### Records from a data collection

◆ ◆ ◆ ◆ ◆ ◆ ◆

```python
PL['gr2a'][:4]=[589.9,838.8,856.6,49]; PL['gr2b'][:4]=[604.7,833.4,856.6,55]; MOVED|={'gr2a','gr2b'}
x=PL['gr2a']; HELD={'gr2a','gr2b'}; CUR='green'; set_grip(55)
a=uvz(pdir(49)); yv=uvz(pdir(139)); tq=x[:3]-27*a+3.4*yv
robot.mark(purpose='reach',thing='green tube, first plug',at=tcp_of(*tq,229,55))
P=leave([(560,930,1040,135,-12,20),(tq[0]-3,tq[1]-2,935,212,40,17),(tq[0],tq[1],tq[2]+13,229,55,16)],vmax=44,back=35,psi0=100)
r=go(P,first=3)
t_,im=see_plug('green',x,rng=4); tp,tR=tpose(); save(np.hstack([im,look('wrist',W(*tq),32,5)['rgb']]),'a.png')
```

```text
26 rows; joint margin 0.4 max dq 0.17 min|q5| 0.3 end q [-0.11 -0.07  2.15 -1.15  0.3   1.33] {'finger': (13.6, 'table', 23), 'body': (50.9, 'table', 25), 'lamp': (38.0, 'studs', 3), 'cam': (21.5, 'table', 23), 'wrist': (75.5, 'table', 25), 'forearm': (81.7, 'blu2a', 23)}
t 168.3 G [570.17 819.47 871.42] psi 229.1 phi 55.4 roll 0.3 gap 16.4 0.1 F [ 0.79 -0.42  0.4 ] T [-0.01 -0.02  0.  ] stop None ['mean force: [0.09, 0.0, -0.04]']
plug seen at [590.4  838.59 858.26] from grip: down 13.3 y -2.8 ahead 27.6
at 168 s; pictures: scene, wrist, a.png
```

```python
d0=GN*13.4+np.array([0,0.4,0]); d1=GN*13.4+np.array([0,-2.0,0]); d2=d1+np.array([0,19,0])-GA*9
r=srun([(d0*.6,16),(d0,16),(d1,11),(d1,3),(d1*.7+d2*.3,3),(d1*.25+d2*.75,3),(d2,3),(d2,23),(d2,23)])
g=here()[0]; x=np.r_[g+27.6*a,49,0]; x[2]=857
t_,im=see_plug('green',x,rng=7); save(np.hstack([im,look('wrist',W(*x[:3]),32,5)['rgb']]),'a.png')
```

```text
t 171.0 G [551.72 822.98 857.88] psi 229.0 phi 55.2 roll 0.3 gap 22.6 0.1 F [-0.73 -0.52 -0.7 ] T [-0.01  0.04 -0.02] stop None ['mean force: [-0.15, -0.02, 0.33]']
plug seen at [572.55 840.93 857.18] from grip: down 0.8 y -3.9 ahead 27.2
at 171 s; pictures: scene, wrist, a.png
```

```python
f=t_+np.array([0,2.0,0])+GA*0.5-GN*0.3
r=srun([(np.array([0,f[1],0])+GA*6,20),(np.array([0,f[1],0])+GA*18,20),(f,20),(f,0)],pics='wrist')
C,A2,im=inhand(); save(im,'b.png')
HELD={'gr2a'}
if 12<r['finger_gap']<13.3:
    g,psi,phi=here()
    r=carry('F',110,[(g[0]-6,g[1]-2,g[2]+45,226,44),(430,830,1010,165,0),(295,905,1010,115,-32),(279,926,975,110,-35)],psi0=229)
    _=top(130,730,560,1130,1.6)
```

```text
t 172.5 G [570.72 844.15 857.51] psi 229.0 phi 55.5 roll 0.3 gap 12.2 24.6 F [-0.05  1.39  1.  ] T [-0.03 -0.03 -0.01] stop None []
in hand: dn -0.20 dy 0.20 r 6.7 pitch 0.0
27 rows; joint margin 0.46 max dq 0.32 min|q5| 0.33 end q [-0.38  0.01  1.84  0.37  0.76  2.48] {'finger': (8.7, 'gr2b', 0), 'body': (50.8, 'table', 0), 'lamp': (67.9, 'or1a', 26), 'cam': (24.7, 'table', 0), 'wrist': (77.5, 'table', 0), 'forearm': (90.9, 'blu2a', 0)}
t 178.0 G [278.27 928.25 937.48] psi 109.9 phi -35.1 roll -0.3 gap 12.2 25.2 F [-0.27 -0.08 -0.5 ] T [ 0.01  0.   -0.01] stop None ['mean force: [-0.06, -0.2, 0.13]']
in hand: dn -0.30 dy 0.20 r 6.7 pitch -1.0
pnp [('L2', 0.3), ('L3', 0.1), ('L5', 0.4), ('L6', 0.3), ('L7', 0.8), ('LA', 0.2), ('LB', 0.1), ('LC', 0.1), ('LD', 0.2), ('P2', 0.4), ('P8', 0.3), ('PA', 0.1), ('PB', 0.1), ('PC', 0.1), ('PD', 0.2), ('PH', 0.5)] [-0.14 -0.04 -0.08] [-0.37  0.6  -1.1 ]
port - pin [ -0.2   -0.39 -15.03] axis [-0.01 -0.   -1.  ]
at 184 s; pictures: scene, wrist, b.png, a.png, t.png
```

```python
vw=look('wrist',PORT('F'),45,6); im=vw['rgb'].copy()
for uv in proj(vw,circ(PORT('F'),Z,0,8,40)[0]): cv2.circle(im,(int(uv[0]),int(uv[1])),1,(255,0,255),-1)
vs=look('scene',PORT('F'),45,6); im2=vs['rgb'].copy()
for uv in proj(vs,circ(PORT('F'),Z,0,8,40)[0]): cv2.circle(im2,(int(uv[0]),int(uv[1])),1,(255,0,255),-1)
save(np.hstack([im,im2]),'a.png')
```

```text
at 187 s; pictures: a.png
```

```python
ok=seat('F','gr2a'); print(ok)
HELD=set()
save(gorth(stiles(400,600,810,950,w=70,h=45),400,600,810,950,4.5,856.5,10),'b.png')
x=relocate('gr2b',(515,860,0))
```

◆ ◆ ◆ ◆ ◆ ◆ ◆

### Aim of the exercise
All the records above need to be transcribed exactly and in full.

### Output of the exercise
```python
PL['gr2a'][:4]=[589.9,838.8,856.6,49]; PL['gr2b'][:4]=[604.7,833.4,856.6,55]; MOVED|={'gr2a','gr2b'}
x=PL['gr2a']; HELD={'gr2a','gr2b'}; CUR='green'; set_grip(55)
a=uvz(pdir(49)); yv=uvz(pdir(139)); tq=x[:3]-27*a+3.4*yv
robot.mark(purpose='reach',thing='green tube, first plug',at=tcp_of(*tq,229,55))
P=leave([(560,930,1040,135,-12,20),(tq[0]-3,tq[1]-2,935,212,40,17),(tq[0],tq[1],tq[2]+13,229,55,16)],vmax=44,back=35,psi0=100)
r=go(P,first=3)
t_,im=see_plug('green',x,rng=4); tp,tR=tpose(); save(np.hstack([im,look('wrist',W(*tq),32,5)['rgb']]),'a.png')
```

```text
26 rows; joint margin 0.4 max dq 0.17 min|q5| 0.3 end q [-0.11 -0.07  2.15 -1.15  0.3   1.33] {'finger': (13.6, 'table', 23), 'body': (50.9, 'table', 25), 'lamp': (38.0, 'studs', 3), 'cam': (21.5, 'table', 23), 'wrist': (75.5, 'table', 25), 'forearm': (81.7, 'blu2a', 23)}
t 168.3 G [570.17 819.47 871.42] psi 229.1 phi 55.4 roll 0.3 gap 16.4 0.1 F [ 0.79 -0.42  0.4 ] T [-0.01 -0.02  0.  ] stop None ['mean force: [0.09, 0.0, -0.04]']
plug seen at [590.4  838.59 858.26] from grip: down 13.3 y -2.8 ahead 27.6
at 168 s; pictures: scene, wrist, a.png
```

```python
d0=GN*13.4+np.array([0,0.4,0]); d1=GN*13.4+np.array([0,-2.0,0]); d2=d1+np.array([0,19,0])-GA*9
r=srun([(d0*.6,16),(d0,16),(d1,11),(d1,3),(d1*.7+d2*.3,3),(d1*.25+d2*.75,3),(d2,3),(d2,23),(d2,23)])
g=here()[0]; x=np.r_[g+27.6*a,49,0]; x[2]=857
t_,im=see_plug('green',x,rng=7); save(np.hstack([im,look('wrist',W(*x[:3]),32,5)['rgb']]),'a.png')
```

```text
t 171.0 G [551.72 822.98 857.88] psi 229.0 phi 55.2 roll 0.3 gap 22.6 0.1 F [-0.73 -0.52 -0.7 ] T [-0.01  0.04 -0.02] stop None ['mean force: [-0.15, -0.02, 0.33]']
plug seen at [572.55 840.93 857.18] from grip: down 0.8 y -3.9 ahead 27.2
at 171 s; pictures: scene, wrist, a.png
```

```python
f=t_+np.array([0,2.0,0])+GA*0.5-GN*0.3
r=srun([(np.array([0,f[1],0])+GA*6,20),(np.array([0,f[1],0])+GA*18,20),(f,20),(f,0)],pics='wrist')
C,A2,im=inhand(); save(im,'b.png')
HELD={'gr2a'}
if 12<r['finger_gap']<13.3:
    g,psi,phi=here()
    r=carry('F',110,[(g[0]-6,g[1]-2,g[2]+45,226,44),(430,830,1010,165,0),(295,905,1010,115,-32),(279,926,975,110,-35)],psi0=229)
    _=top(130,730,560,1130,1.6)
```

```text
t 172.5 G [570.72 844.15 857.51] psi 229.0 phi 55.5 roll 0.3 gap 12.2 24.6 F [-0.05  1.39  1.  ] T [-0.03 -0.03 -0.01] stop None []
in hand: dn -0.20 dy 0.20 r 6.7 pitch 0.0
27 rows; joint margin 0.46 max dq 0.32 min|q5| 0.33 end q [-0.38  0.01  1.84  0.37  0.76  2.48] {'finger': (8.7, 'gr2b', 0), 'body': (50.8, 'table', 0), 'lamp': (67.9, 'or1a', 26), 'cam': (24.7, 'table', 0), 'wrist': (77.5, 'table', 0), 'forearm': (90.9, 'blu2a', 0)}
t 178.0 G [278.27 928.25 937.48] psi 109.9 phi -35.1 roll -0.3 gap 12.2 25.2 F [-0.27 -0.08 -0.5 ] T [ 0.01  0.   -0.01] stop None ['mean force: [-0.06, -0.2, 0.13]']
in hand: dn -0.30 dy 0.20 r 6.7 pitch -1.0
pnp [('L2', 0.3), ('L3', 0.1), ('L5', 0.4), ('L6', 0.3), ('L7', 0.8), ('LA', 0.2), ('LB', 0.1), ('LC', 0.1), ('LD', 0.2), ('P2', 0.4), ('P8', 0.3), ('PA', 0.1), ('PB', 0.1), ('PC', 0.1), ('PD', 0.2), ('PH', 0.5)] [-0.14 -0.04 -0.08] [-0.37  0.6  -1.1 ]
port - pin [ -0.2   -0.39 -15.03] axis [-0.01 -0.   -1.  ]
at 184 s; pictures: scene, wrist, b.png, a.png, t.png
```

```python
vw=look('wrist',PORT('F'),45,6); im=vw['rgb'].copy()
for uv in proj(vw,circ(PORT('F'),Z,0,8,40)[0]): cv2.circle(im,(int(uv[0]),int(uv[1])),1,(255,0,255),-1)
vs=look('scene',PORT('F'),45,6); im2=vs['rgb'].copy()
for uv in proj(vs,circ(PORT('F'),Z,0,8,40)[0]): cv2.circle(im2,(int(uv[0]),int(uv[1])),1,(255,0,255),-1)
save(np.hstack([im,im2]),'a.png')
```

```text
at 187 s; pictures: a.png
```

```python
ok=seat('F','gr2a'); print(ok)
HELD=set()
save(gorth(stiles(400,600,810,950,w=70,h=45),400,600,810,950,4.5,856.5,10),'b.png')
x=relocate('gr2b',(515,860,0))
```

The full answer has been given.